Когда вы идёте в паре под музыку, делаете “квадрат”, “крест” или “сэндвич”, вы одновременно и принадлежите себе и не принадлежите. Партнёрша слушает партнёра всем телом – не ушами и не корпусом, а каждым волоском на коже, она расслаблена, она доверяет. Партнёр не просто управляет дамой, потому что дама не аппарат, чтобы ей управлять. Мужчина – само сердце нового существа, которое называется парой. Он ветер, а партнёрша – шлейф.
Контакт должен быть максимальным. У вас соприкасаются грудь и головы, ноги тоже время от времени касаются друг друга – чувствуют! Не бойтесь друг друга, это самое главное – не бойтесь…»

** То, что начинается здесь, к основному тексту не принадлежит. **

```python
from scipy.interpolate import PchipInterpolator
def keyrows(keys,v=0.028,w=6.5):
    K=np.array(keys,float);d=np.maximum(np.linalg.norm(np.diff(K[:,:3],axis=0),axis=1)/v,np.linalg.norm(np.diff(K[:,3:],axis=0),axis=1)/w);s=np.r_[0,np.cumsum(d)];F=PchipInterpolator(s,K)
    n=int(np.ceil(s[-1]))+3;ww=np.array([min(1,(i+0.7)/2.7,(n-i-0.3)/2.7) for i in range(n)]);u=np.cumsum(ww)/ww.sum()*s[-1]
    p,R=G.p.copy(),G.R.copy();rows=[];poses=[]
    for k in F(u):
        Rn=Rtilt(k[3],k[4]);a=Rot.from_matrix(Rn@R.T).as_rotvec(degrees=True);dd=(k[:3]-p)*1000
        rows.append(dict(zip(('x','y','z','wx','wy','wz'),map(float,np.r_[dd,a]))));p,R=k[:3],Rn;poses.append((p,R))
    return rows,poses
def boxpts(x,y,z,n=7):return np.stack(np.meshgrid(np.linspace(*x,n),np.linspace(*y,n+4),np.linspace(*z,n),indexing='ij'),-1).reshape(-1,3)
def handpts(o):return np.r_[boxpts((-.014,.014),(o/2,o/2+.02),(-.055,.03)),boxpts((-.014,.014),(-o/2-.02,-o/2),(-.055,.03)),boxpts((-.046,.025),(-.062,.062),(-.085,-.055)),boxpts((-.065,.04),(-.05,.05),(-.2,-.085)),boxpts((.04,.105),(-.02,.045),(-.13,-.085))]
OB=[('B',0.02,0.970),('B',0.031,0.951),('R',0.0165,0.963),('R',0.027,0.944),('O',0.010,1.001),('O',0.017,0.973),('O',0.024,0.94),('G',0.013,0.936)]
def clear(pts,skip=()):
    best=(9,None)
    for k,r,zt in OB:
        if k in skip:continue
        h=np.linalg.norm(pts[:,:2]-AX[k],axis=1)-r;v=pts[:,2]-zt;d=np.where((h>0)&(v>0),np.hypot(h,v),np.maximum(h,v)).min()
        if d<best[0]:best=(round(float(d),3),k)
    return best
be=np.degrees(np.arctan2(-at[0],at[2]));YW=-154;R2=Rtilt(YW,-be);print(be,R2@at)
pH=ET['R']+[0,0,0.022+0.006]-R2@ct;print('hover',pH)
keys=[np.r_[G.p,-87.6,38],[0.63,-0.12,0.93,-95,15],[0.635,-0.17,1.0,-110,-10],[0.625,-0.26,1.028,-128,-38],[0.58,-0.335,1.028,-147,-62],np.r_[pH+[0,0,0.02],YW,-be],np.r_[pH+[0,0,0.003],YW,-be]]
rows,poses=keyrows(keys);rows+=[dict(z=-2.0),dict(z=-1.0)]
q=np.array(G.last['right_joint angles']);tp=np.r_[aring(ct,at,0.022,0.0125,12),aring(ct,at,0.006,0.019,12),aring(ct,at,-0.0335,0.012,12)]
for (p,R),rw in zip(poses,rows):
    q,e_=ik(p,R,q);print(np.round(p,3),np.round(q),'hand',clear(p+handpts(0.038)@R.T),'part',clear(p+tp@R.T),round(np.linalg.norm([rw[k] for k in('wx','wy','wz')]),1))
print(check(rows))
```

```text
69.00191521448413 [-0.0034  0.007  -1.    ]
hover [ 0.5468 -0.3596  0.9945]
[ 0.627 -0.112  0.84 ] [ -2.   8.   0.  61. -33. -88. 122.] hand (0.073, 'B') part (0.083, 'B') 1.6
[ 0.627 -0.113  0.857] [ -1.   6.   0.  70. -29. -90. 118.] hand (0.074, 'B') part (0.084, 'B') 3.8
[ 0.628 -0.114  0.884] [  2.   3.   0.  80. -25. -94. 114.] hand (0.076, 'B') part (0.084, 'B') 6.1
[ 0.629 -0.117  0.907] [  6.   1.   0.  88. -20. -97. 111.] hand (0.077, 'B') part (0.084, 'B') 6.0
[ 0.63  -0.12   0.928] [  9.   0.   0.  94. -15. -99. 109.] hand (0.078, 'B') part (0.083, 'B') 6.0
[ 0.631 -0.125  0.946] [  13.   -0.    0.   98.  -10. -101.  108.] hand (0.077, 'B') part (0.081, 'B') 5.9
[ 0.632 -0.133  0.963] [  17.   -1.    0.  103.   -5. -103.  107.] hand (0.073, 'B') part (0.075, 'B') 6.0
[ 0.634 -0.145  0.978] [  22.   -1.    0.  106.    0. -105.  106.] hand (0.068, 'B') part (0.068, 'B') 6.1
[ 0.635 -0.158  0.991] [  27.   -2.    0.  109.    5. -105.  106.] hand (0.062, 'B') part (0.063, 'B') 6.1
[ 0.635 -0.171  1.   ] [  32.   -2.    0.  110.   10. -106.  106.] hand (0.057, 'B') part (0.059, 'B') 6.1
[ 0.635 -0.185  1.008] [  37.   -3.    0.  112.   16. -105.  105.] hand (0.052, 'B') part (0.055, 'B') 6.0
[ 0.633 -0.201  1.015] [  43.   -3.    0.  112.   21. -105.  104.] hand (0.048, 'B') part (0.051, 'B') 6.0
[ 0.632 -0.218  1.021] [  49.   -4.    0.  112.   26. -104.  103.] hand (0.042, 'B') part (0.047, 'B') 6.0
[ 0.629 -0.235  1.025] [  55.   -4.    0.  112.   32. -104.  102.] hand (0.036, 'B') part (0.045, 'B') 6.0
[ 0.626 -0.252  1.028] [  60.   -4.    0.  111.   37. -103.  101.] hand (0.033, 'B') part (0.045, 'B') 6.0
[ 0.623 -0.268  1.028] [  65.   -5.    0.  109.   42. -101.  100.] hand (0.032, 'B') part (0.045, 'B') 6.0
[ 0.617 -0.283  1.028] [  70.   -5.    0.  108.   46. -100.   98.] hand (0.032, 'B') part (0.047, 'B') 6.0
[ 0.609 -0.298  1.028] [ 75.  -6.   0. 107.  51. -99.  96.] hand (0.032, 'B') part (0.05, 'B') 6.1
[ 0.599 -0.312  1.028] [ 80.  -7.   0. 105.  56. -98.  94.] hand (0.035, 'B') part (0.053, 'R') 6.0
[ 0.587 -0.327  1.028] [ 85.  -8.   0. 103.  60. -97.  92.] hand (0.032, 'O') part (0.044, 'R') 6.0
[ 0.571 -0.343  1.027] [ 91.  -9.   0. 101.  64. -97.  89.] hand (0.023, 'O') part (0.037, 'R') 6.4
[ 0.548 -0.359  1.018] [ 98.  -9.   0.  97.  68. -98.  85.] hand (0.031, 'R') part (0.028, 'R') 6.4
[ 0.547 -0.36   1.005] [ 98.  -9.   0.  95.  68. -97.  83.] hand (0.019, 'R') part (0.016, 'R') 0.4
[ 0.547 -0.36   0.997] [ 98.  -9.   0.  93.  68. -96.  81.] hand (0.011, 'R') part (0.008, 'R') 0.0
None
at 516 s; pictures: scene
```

Мои подопечные танцуют. Ноги, спины, плечи, наклонённые к партнёру «домиком». Гардель поёт о «далёкой земле своей», на которой он хотел бы умереть, и о том, что лошадь, на которую он ставил, отстала от фаворита на одну только голову. Маленькая эстрада с более-менее ровным полом, в закутке парка, на дальнем краю платановой аллеи. Август, сезон перевалил за середину. За короткий двухнедельный отпуск нельзя научиться танцевать аргентинское танго по-настоящему, но можно вдохнуть его хмель и чуть-чуть, понарошку, опьянеть. Вообразить себя завсегдатаем маленьких портовых милонг. Несерьёзные отдыхающие, не знающие, как убить время вечером, приходят сюда слушать старые ритмы, гитару и бандонеон, чтобы потом пойти по набережной, в одиночку или с кем-то вместе, в смутной тоске, которая легко забывается. По сути, неважно, умеете ли вы танцевать. Проводить? Ну, разве что до набережной. Что ж, проводите.
В это время суток работающие горожане обычно идут домой, а курортники – снова, в который уже раз за день, к песку и воде. На светлой песчаной полоске тоже происходит своя жизнь. Чебуречник тащит на немноголюдный уже пляж эмалированное ведро, в нём киснут жаренные в масле огромными пластами теста с подобием фарша внутри – и всё это пахнет цыганщиной и разгильдяйством. Парочка пьёт дешёвое вино из пакета, женщина откинулась на пластмассовом шезлонге, положив руку на песок ладонью кверху. Мужчина в светлой рубашке сидит рядом и льёт в одноразовый стаканчик красное сухое цвета шоколадной космеи.
Праздничный дух летних курортных городков – не для местных жителей, мы ему подыгрываем, мы его аккомпанемент, а танцующие – это вы, да-да, вы, но танцующие уходят, а музыка остаётся, она продолжает звучать даже тогда, когда ни одна пара не выходит в салиду. Что вы говорите? Нет, спасибо. До свидания, нет-нет, не стоит, послезавтра встретимся на занятии.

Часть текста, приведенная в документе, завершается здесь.